Slippery Oranges
by Sara Palmer
On December 31st, 2017, Grace Gonzalez along with her two granddaughters were visiting the Ontario Mills Shopping Center. While they were in front of a Converse store, Gonzalez, the plaintiff, slipped and fell on what appeared to be oranges. At the time of the fall, the company Interstate Cleaning Corporation (ICC) was in charge of cleaning the shopping center. The plaintiff filed a form complaint against Ontario Mills Shopping Center and ICC two years later, alleging a single cause of action for premises liability.
The defendants, specifically ICC, moved for summary judgment arguing they could not be held liable for the plaintiff’s injuries. They state that they had no actual or constructive knowledge of the spilled oranges and could not have remedied the dangerous condition in time to avert the fall. The defendants submitted substantial evidence that shows their training and maintenance regimens to prove their motion.
To properly maintain the cleanliness of the property, the company hired janitorial staff, a.k.a. porters. These porters were to walk predesignated routes every 20 to 30 minutes, inspecting the common area floors for any liquid or debris.

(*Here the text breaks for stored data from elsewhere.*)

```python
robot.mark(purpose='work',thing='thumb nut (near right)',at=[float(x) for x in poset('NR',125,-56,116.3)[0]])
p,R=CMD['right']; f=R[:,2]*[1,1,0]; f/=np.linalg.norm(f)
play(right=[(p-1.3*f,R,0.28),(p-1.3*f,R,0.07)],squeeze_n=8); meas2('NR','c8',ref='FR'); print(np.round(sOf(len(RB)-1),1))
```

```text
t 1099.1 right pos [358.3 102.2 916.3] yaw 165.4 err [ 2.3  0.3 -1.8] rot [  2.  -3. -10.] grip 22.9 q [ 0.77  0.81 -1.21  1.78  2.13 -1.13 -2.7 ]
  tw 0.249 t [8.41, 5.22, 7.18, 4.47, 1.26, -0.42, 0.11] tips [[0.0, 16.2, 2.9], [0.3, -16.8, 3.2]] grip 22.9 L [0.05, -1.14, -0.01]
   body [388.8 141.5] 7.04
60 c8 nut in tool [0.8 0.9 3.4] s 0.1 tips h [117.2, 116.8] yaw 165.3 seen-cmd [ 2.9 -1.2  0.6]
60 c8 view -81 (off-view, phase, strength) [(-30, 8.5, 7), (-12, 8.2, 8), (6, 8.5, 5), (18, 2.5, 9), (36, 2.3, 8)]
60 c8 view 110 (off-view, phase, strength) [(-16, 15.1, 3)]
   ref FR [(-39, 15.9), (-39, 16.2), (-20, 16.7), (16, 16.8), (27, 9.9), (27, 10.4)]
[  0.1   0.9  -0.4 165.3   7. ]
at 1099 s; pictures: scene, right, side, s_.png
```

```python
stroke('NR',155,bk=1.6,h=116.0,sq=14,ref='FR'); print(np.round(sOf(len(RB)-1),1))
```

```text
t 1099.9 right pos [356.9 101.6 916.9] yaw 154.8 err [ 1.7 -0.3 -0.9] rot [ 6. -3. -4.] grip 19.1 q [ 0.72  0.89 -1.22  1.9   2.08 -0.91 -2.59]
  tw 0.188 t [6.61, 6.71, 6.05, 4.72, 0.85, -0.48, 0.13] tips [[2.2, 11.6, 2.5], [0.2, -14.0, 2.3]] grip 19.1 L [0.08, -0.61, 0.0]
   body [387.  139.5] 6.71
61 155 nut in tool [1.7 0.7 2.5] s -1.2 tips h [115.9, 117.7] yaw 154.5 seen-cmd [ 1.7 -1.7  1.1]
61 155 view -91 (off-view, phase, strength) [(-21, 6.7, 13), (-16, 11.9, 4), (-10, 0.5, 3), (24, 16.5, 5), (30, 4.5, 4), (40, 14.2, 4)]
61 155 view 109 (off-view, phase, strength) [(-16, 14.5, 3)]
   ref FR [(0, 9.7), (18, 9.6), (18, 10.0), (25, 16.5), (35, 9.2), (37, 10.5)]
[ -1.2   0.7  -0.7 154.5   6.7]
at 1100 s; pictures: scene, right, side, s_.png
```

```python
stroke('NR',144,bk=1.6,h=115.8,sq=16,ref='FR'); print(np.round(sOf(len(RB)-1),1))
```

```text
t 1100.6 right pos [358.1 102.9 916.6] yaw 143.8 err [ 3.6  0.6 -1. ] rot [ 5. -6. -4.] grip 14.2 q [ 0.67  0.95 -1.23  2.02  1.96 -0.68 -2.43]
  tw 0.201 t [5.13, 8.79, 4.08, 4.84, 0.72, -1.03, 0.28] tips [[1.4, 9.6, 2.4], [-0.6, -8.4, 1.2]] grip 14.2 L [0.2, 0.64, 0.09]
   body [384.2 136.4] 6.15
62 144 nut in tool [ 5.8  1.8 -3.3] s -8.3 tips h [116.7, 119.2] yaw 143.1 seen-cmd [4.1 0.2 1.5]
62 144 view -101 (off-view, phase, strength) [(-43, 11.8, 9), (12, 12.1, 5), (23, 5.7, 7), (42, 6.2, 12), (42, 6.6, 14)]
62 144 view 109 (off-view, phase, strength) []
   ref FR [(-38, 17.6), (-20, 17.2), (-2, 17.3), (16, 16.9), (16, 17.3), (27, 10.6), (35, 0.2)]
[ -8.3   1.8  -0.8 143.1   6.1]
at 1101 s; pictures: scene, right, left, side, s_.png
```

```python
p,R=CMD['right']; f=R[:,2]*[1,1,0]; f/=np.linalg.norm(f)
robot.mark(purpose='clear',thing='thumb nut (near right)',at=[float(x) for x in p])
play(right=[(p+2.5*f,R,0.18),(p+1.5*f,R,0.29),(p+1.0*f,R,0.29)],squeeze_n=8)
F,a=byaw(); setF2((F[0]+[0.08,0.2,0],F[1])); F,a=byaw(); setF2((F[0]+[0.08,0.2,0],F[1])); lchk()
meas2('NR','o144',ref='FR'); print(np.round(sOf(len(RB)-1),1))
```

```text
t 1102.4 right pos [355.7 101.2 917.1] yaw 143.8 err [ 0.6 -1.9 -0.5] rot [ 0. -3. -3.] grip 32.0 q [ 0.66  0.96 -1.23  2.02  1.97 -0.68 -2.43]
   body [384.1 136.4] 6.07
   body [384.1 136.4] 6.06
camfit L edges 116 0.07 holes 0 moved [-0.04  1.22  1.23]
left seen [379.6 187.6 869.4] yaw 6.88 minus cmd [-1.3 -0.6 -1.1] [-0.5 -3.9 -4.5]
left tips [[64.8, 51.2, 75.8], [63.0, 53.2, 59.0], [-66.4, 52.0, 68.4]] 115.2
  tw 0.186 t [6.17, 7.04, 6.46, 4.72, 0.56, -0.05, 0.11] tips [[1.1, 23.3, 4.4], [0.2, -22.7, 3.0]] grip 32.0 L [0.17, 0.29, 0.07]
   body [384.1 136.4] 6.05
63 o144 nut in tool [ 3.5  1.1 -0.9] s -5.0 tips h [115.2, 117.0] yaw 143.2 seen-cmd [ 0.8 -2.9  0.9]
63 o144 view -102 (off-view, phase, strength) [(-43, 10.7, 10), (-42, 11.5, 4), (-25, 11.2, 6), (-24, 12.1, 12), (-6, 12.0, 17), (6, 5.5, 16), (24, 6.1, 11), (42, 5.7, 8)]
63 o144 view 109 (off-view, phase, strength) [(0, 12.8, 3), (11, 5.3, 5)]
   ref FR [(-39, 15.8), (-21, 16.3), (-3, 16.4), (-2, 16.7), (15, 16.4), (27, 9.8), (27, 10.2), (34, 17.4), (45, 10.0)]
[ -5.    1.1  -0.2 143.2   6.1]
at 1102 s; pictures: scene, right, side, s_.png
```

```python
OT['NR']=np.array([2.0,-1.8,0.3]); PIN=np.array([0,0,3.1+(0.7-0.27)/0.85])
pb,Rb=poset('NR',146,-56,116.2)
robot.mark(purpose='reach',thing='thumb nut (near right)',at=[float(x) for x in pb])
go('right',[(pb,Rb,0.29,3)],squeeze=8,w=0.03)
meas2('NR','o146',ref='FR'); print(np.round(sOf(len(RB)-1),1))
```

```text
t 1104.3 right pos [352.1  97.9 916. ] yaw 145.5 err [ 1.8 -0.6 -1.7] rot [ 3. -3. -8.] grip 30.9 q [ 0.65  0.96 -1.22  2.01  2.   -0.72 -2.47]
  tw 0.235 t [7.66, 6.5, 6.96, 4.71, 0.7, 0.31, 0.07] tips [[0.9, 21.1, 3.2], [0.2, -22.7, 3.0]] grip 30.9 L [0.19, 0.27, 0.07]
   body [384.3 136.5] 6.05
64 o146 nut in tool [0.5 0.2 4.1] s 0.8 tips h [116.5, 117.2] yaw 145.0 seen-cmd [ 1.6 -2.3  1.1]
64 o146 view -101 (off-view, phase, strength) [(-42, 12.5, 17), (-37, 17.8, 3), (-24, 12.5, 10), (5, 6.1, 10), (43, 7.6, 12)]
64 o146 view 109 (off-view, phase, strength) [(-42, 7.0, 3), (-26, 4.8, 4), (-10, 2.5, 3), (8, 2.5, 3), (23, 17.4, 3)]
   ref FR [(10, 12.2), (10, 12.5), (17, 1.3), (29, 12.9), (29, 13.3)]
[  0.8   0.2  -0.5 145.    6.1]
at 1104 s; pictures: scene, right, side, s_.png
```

While inspecting the floors, the porters do not push janitorial carts as the carts can hinder the porters’ view of anything that needs to be cleaned.
Each porter goes through a detailed training program to ensure that they understand the importance of the inspections. It starts with 21 days of hands‑on training ‑ how to follow the designated routes while looking for any debris, substances, and/or other liquids and how to clean any conditions that is found during the inspection. Once this training is completed the ICC conducts unannounced testing 30, 60, and 90 days after the initial training. After the final testing, each porter is subject to regular training and testing during the remainder of their employment.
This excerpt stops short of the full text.